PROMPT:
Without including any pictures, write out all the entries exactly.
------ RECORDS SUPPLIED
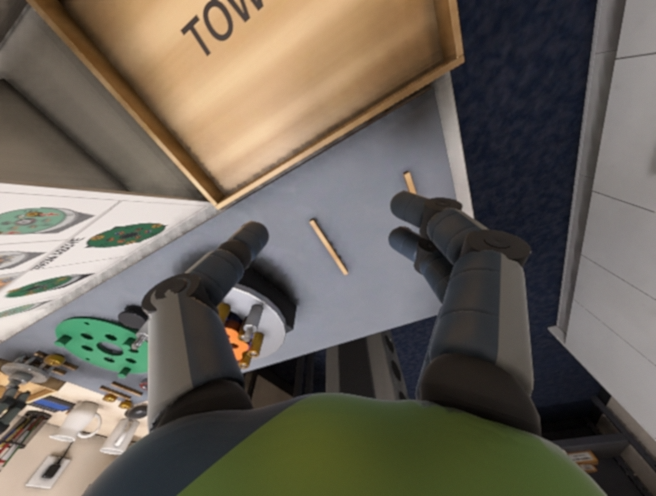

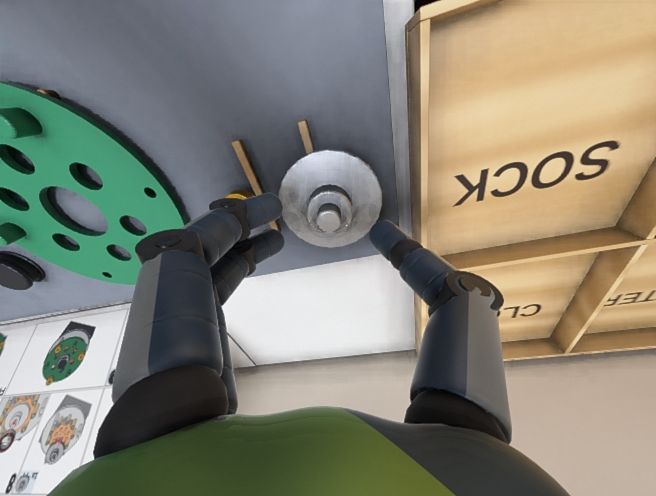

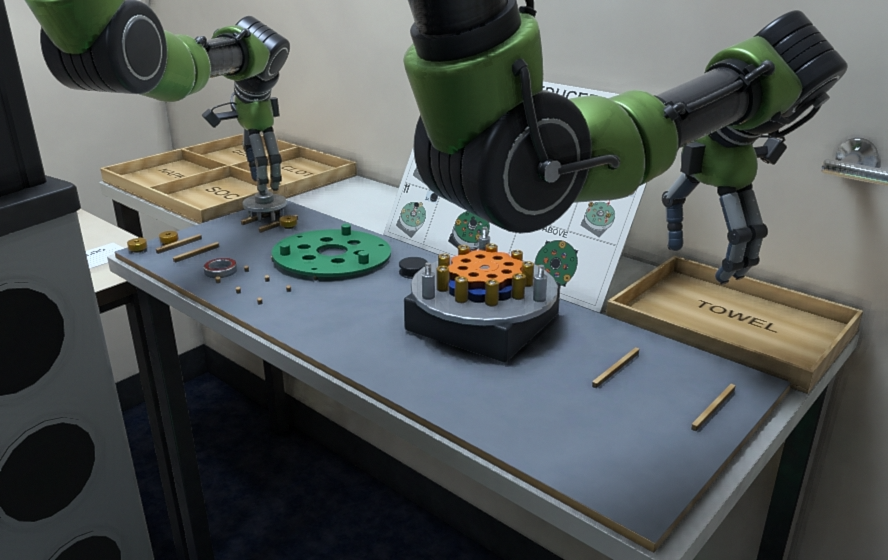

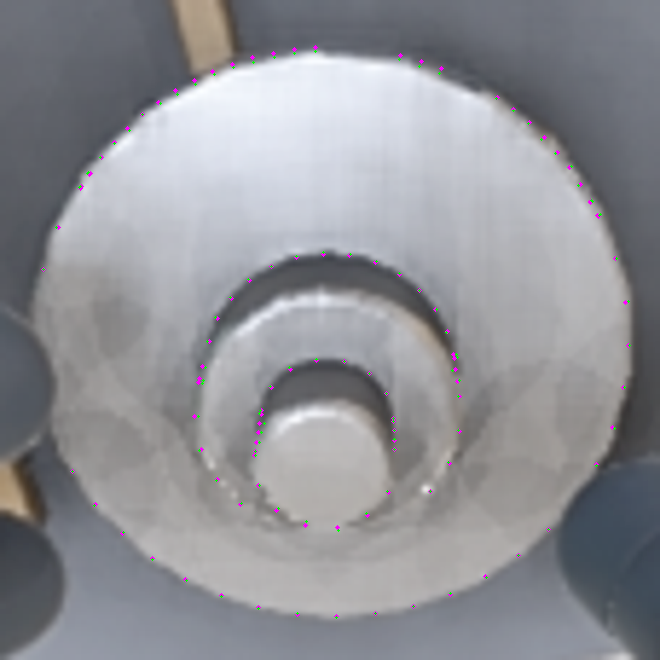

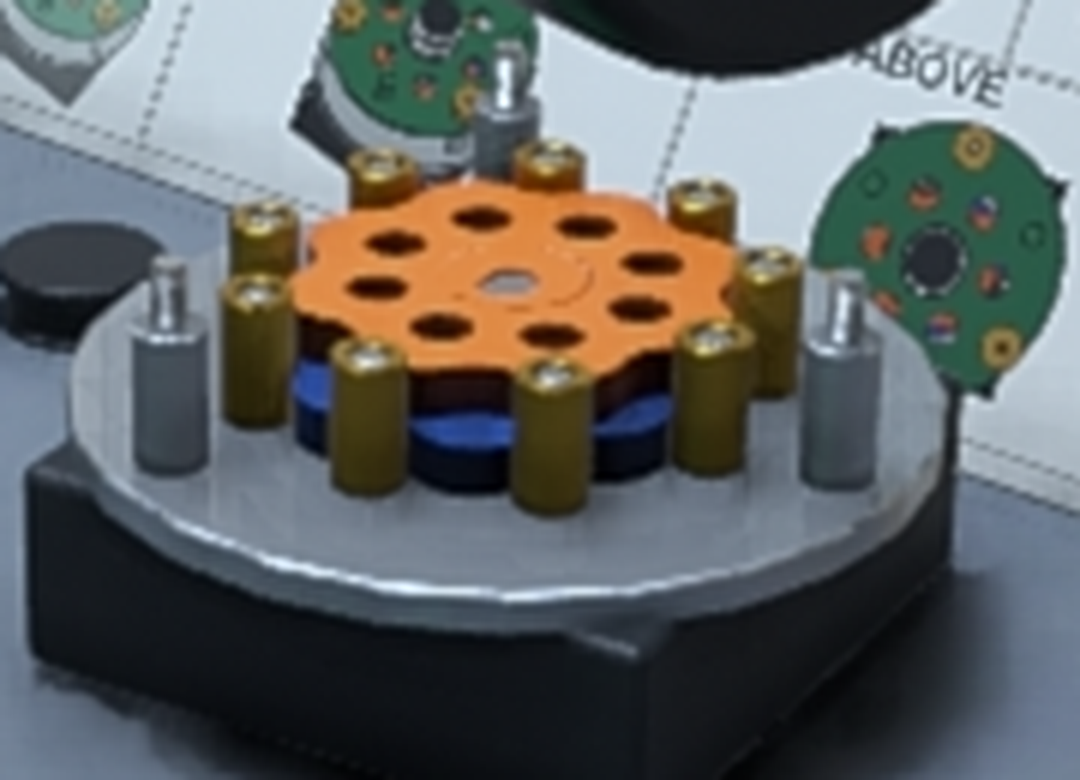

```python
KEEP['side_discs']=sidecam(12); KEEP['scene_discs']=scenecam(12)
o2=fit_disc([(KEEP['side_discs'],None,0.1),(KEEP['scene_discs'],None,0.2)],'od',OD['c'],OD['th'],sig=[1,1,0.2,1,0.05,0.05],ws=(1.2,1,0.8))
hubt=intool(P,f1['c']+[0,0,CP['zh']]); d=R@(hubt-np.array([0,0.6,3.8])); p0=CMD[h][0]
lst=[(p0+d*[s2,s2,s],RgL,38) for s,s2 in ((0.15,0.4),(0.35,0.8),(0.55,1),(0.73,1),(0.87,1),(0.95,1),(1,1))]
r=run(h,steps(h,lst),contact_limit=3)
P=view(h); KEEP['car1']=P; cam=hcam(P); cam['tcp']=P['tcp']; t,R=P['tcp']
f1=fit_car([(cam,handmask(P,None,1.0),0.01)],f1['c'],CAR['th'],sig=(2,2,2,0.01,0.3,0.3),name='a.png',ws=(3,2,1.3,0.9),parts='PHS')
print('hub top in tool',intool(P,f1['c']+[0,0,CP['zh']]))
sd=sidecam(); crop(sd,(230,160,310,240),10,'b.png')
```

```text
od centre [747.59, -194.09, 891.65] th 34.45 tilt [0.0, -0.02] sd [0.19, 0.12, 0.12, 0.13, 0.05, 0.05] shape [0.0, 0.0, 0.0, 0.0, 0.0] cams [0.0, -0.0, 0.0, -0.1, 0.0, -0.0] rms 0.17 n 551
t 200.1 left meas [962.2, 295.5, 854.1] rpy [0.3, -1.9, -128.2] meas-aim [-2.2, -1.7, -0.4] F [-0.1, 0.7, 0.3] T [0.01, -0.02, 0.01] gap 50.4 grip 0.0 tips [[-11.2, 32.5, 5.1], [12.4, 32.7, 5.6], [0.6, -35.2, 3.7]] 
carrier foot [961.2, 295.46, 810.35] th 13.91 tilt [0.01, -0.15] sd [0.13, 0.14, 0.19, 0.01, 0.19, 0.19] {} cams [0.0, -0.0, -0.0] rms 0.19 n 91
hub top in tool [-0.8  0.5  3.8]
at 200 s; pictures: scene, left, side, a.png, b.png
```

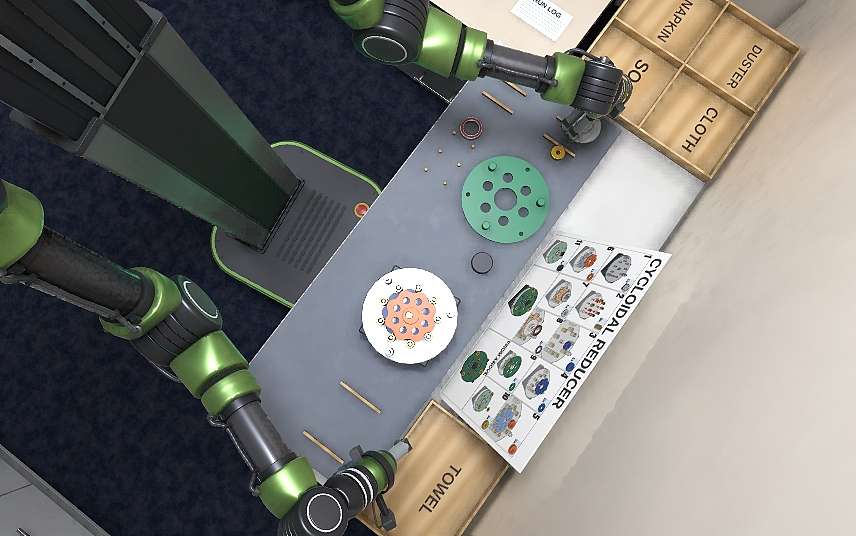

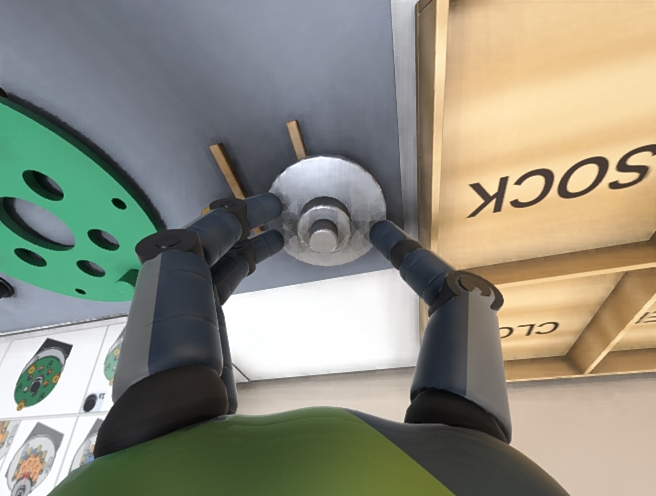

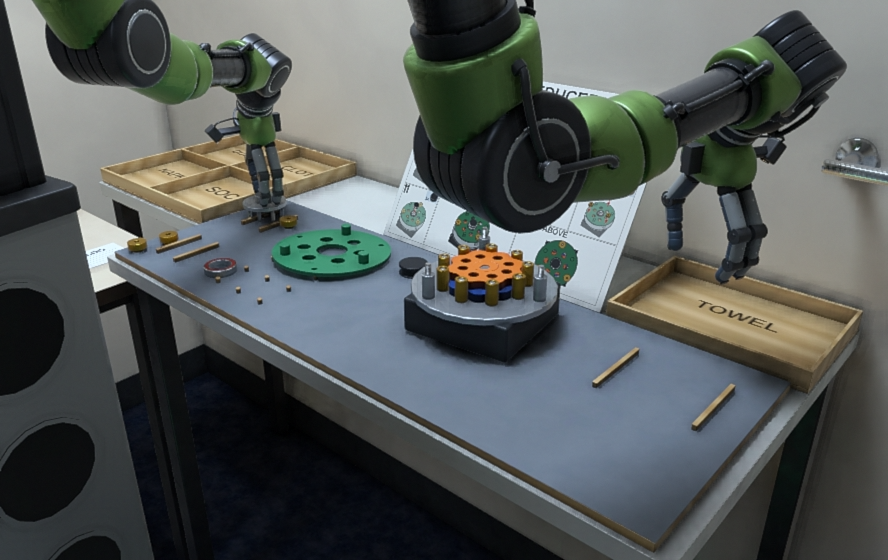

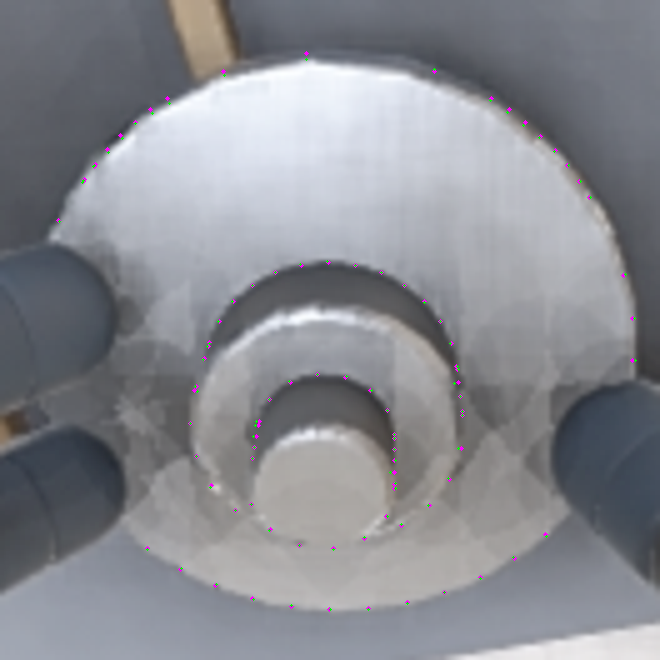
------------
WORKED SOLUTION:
```python
KEEP['side_discs']=sidecam(12); KEEP['scene_discs']=scenecam(12)
o2=fit_disc([(KEEP['side_discs'],None,0.1),(KEEP['scene_discs'],None,0.2)],'od',OD['c'],OD['th'],sig=[1,1,0.2,1,0.05,0.05],ws=(1.2,1,0.8))
hubt=intool(P,f1['c']+[0,0,CP['zh']]); d=R@(hubt-np.array([0,0.6,3.8])); p0=CMD[h][0]
lst=[(p0+d*[s2,s2,s],RgL,38) for s,s2 in ((0.15,0.4),(0.35,0.8),(0.55,1),(0.73,1),(0.87,1),(0.95,1),(1,1))]
r=run(h,steps(h,lst),contact_limit=3)
P=view(h); KEEP['car1']=P; cam=hcam(P); cam['tcp']=P['tcp']; t,R=P['tcp']
f1=fit_car([(cam,handmask(P,None,1.0),0.01)],f1['c'],CAR['th'],sig=(2,2,2,0.01,0.3,0.3),name='a.png',ws=(3,2,1.3,0.9),parts='PHS')
print('hub top in tool',intool(P,f1['c']+[0,0,CP['zh']]))
sd=sidecam(); crop(sd,(230,160,310,240),10,'b.png')
```

```text
od centre [747.59, -194.09, 891.65] th 34.45 tilt [0.0, -0.02] sd [0.19, 0.12, 0.12, 0.13, 0.05, 0.05] shape [0.0, 0.0, 0.0, 0.0, 0.0] cams [0.0, -0.0, 0.0, -0.1, 0.0, -0.0] rms 0.17 n 551
t 200.1 left meas [962.2, 295.5, 854.1] rpy [0.3, -1.9, -128.2] meas-aim [-2.2, -1.7, -0.4] F [-0.1, 0.7, 0.3] T [0.01, -0.02, 0.01] gap 50.4 grip 0.0 tips [[-11.2, 32.5, 5.1], [12.4, 32.7, 5.6], [0.6, -35.2, 3.7]] 
carrier foot [961.2, 295.46, 810.35] th 13.91 tilt [0.01, -0.15] sd [0.13, 0.14, 0.19, 0.01, 0.19, 0.19] {} cams [0.0, -0.0, -0.0] rms 0.19 n 91
hub top in tool [-0.8  0.5  3.8]
at 200 s; pictures: scene, left, side, a.png, b.png
```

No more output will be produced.